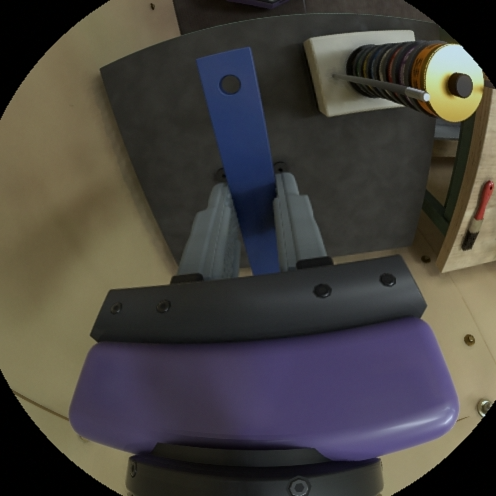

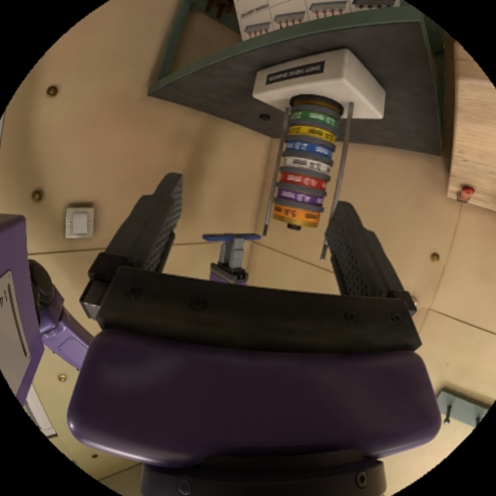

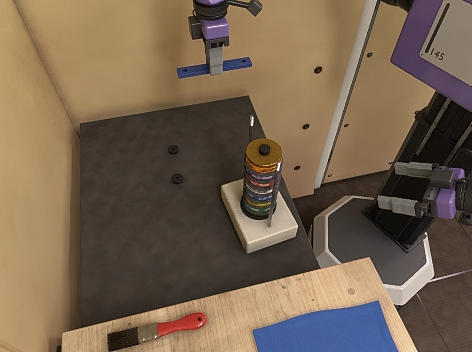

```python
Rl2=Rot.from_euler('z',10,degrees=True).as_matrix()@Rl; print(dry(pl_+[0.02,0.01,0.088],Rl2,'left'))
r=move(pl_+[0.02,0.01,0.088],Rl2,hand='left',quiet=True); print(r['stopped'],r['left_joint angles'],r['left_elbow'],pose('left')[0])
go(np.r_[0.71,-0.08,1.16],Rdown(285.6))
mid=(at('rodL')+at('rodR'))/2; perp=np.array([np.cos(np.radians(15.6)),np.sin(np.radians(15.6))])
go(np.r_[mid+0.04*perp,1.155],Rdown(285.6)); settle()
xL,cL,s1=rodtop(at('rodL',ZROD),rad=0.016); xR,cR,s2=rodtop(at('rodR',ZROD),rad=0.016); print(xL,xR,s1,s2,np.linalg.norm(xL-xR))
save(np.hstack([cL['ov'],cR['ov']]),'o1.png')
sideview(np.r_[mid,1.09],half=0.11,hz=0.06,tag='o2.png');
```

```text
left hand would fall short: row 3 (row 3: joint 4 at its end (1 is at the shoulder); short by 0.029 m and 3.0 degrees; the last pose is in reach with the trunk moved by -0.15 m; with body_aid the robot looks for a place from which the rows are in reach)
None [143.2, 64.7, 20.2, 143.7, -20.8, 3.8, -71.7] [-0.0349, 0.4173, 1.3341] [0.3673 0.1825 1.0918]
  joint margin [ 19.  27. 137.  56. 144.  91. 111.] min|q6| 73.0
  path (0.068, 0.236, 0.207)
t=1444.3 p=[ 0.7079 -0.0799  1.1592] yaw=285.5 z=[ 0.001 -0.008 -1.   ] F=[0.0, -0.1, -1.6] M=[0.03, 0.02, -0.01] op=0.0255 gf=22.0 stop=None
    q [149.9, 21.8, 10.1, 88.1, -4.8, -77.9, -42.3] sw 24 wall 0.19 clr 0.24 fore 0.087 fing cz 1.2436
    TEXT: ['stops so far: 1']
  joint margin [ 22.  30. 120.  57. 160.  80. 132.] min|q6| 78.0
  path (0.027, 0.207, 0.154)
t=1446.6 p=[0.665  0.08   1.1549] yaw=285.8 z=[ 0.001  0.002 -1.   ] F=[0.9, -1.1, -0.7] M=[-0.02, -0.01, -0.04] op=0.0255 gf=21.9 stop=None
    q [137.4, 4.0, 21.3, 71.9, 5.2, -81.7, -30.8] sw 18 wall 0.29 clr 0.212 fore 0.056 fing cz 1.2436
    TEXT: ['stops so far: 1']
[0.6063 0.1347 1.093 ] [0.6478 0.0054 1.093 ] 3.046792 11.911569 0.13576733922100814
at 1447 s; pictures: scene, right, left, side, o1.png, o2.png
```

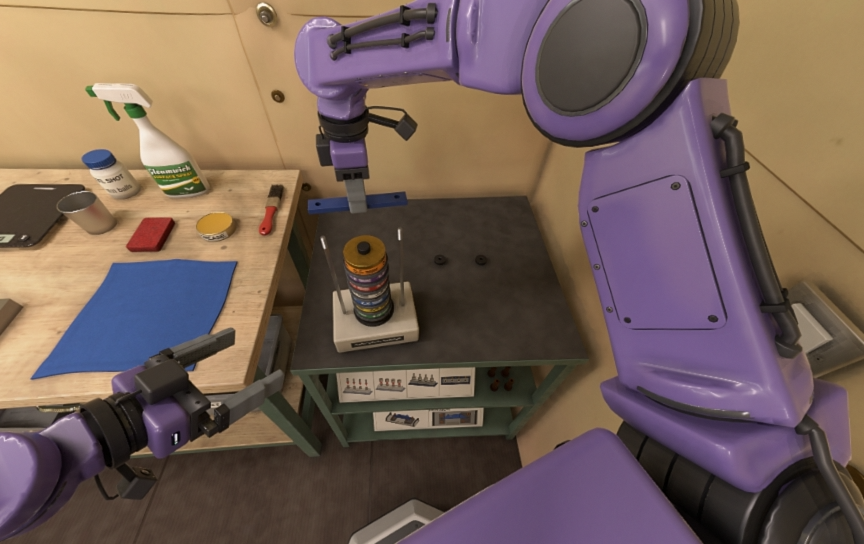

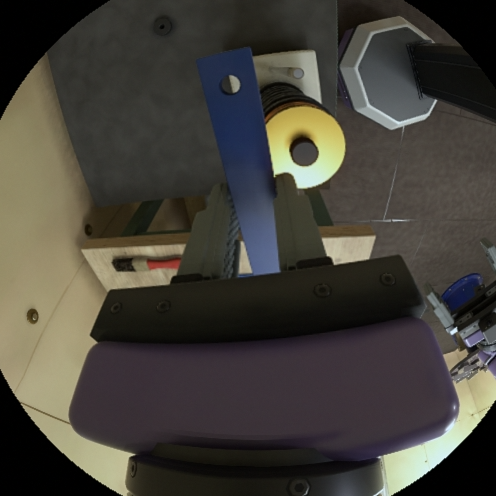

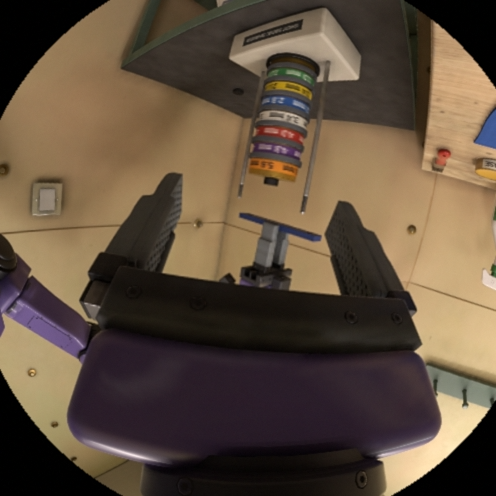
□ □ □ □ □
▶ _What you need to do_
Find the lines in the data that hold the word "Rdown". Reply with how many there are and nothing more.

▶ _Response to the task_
2